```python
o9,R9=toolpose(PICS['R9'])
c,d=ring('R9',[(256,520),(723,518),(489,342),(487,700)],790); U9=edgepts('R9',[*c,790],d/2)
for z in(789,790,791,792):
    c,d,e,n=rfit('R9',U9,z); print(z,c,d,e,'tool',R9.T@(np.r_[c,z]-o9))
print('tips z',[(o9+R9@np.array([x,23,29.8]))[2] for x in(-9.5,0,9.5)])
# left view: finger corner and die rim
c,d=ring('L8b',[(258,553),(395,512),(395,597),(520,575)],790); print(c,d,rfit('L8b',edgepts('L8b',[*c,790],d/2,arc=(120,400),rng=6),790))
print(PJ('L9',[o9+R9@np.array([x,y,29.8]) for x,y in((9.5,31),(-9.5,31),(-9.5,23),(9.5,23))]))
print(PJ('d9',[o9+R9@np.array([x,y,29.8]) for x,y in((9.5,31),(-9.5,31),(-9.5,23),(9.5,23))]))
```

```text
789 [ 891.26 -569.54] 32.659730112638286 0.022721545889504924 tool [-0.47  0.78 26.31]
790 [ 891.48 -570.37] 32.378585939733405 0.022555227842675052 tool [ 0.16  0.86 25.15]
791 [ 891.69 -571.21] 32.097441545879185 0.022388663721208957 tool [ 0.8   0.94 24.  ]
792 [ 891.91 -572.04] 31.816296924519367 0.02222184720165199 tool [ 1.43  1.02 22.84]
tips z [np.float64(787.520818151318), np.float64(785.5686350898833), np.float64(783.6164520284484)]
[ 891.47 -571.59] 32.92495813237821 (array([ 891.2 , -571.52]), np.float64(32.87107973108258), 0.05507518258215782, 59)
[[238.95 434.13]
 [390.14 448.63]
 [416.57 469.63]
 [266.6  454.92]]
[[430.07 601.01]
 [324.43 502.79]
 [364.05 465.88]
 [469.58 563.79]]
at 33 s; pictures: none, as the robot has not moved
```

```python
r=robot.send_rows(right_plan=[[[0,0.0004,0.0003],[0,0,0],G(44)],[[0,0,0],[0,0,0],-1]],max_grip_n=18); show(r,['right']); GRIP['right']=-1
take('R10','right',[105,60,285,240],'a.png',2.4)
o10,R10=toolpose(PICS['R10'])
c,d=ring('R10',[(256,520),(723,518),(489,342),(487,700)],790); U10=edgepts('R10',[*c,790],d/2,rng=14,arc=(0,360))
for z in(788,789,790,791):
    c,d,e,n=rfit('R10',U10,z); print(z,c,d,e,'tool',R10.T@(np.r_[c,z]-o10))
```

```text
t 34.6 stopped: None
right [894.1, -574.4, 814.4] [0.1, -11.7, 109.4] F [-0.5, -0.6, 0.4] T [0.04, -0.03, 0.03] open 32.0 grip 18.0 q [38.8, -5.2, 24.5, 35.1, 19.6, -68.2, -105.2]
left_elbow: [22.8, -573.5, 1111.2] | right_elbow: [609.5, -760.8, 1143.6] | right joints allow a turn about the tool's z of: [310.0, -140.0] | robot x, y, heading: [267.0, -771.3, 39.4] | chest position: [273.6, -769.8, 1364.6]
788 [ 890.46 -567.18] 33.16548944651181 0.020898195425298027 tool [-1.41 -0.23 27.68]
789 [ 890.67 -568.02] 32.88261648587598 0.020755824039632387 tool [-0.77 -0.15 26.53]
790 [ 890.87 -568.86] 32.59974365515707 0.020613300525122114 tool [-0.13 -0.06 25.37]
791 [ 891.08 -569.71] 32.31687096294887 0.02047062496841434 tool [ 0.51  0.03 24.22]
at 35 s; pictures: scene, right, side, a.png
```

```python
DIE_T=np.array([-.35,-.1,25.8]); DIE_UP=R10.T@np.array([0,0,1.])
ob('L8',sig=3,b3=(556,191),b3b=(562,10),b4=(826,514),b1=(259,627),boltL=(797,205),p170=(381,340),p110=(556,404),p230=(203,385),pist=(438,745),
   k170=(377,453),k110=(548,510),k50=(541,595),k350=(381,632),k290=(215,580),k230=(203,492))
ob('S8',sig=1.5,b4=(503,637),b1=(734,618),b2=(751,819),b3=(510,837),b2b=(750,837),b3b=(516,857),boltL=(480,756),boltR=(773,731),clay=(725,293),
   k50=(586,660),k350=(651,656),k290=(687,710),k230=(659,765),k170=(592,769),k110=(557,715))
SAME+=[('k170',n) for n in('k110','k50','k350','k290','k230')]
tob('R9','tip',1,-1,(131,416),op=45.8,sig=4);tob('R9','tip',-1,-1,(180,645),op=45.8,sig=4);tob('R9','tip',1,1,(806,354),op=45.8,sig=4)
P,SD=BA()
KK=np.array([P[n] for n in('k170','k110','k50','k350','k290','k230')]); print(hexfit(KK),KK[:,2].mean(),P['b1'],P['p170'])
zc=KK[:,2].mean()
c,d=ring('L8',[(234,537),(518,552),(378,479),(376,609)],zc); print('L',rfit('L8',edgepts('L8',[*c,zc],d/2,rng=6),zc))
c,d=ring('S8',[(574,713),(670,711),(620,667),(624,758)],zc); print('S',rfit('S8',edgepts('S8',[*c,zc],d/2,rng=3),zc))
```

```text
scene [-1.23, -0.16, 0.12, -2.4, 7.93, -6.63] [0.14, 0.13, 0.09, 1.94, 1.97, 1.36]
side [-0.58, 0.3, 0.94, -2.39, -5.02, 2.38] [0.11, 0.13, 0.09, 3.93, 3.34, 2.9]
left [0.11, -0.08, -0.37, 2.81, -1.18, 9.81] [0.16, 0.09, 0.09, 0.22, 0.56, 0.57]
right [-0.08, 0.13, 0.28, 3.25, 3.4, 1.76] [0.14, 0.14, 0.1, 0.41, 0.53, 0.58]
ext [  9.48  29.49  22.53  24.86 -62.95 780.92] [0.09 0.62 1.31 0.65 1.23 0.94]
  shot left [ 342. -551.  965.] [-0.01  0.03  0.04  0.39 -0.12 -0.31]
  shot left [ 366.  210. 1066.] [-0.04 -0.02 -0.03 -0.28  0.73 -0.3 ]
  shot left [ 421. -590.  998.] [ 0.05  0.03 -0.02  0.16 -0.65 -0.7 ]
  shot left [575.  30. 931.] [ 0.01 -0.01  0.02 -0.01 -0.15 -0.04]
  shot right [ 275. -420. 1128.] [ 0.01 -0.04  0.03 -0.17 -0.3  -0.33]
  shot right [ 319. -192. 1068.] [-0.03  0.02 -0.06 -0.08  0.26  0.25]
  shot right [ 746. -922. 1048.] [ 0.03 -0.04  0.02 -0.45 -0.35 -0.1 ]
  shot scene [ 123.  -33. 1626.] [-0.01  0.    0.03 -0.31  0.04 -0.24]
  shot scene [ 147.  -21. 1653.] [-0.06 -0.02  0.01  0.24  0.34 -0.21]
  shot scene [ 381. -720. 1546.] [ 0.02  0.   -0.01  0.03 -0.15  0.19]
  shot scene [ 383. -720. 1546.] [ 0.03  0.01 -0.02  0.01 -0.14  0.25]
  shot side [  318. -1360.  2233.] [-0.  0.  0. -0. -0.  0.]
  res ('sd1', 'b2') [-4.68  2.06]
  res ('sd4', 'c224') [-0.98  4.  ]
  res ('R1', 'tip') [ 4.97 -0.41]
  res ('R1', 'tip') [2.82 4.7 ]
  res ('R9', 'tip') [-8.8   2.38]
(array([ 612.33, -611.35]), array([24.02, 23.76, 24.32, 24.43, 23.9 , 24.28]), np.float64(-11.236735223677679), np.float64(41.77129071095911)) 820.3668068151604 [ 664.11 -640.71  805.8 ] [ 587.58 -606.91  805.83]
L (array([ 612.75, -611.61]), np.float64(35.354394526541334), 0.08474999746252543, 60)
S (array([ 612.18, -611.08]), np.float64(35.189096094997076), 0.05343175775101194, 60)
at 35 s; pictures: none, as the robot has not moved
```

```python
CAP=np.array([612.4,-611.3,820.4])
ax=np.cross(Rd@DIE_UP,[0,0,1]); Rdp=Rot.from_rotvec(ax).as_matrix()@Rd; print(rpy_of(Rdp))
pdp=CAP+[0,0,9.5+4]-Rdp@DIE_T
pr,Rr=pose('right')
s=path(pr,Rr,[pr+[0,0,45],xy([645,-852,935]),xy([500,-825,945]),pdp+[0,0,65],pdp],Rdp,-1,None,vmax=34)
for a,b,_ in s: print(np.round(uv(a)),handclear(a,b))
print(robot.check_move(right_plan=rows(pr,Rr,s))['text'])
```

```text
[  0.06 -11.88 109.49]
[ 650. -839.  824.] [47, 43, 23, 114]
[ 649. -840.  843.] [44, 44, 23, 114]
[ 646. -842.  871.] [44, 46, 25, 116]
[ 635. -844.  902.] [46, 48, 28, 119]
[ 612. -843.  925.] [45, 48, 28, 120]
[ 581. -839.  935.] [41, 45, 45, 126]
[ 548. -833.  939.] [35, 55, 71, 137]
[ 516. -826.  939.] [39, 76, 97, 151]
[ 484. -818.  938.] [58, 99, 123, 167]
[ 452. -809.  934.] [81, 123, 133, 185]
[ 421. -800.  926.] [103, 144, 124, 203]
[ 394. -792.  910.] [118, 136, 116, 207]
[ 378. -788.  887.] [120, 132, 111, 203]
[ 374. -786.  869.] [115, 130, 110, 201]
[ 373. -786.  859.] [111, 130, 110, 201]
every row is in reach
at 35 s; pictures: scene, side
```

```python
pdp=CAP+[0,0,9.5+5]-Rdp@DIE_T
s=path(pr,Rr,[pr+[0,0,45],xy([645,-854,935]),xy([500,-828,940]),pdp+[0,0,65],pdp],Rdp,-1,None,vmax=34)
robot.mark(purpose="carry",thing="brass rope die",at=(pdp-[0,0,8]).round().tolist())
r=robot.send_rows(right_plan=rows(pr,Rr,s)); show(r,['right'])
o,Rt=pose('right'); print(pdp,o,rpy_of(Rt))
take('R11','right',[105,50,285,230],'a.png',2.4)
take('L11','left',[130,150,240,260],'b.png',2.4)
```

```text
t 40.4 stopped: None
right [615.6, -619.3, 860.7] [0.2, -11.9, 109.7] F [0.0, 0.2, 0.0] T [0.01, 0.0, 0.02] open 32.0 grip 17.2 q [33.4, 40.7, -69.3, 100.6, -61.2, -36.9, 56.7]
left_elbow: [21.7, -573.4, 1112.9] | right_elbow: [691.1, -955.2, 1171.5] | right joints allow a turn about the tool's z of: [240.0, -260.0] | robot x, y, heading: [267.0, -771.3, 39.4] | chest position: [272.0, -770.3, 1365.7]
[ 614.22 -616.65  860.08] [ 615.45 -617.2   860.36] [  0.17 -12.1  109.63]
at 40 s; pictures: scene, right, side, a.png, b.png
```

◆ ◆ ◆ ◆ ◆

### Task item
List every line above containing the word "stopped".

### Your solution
t 34.6 stopped: None
t 40.4 stopped: None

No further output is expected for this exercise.